Tailwind has already had conversations with European venture capital firms and founders to discuss potential US listings of their businesses, he said.

He added that European exchanges had been unattractive to tech listings because they offered lower potential returns. Only two have listed in Europe so far this year, according to Refinitiv. A US Spac offers founders access to US markets where there were “more capital and better valuations”. 

Bankers in London are keen for the UK government to change the listing rules on Spacs to compete with New York and rival cities in Europe. At present, a Spac acquisition in the UK is considered a reverse takeover and the shares are suspended. Trading cannot resume until a deal prospectus is published, for which there is no specified deadline, so investors who want to sell their shares can find themselves locked in.

Bankers in London have talked up Amsterdam as Europe’s hub for Spacs, while German venture capitalist Klaus Hommels launched a European tech-focused Spac, Lakestar, in Frankfurt last week, the first on the Xetra market in a decade.
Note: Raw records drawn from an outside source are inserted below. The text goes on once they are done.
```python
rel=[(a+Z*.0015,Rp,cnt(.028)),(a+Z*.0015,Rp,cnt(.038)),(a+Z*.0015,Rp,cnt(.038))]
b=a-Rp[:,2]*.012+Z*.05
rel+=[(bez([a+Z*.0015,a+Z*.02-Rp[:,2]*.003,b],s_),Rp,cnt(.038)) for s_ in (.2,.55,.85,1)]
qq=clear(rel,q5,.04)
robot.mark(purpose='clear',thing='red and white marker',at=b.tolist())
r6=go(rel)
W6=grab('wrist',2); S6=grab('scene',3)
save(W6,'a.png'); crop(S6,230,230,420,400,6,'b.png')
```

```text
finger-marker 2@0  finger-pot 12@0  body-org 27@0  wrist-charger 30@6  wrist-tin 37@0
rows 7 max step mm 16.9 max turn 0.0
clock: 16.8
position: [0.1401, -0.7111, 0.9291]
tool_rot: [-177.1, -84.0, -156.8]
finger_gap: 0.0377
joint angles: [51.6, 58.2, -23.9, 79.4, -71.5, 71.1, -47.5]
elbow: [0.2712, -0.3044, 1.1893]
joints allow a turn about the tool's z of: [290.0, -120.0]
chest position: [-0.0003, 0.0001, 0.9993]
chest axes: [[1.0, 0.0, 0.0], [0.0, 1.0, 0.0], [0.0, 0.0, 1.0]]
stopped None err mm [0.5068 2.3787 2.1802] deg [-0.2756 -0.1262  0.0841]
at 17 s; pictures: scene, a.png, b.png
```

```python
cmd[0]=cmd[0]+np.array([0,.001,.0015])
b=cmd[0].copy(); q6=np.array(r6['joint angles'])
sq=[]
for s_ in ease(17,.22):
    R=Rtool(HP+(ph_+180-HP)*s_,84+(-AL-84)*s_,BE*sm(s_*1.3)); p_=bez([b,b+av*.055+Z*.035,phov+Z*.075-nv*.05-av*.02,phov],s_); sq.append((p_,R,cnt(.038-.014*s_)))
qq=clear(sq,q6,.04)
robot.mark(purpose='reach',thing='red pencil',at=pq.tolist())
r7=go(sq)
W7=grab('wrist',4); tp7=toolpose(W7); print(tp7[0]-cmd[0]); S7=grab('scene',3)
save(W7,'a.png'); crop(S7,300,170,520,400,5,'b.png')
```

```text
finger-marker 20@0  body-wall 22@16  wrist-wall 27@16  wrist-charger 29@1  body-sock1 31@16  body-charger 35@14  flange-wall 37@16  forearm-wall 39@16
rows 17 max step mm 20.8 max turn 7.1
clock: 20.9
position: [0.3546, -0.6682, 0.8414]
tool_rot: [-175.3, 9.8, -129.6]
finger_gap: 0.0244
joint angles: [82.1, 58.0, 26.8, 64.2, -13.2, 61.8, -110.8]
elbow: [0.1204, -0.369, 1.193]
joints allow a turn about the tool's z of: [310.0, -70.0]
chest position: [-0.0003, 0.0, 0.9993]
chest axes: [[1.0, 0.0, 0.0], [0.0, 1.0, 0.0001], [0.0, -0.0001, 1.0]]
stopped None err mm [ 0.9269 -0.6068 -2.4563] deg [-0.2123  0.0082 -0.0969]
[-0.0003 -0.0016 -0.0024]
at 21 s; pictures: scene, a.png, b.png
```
“We are open to Spacs as a product and have all the conditions in place for more of these to go public in Germany. They have been the go-to topic in most calls with issuers, banks, and lawyers over the past six months so we expect Spac listings to accelerate in Europe,” said Renata Bandov, head of capital markets at Deutsche Börse.

“In the post-Brexit environment, UK-listed companies cannot currently passport their prospectuses into the EU so we anticipate a higher influx of dual listings.”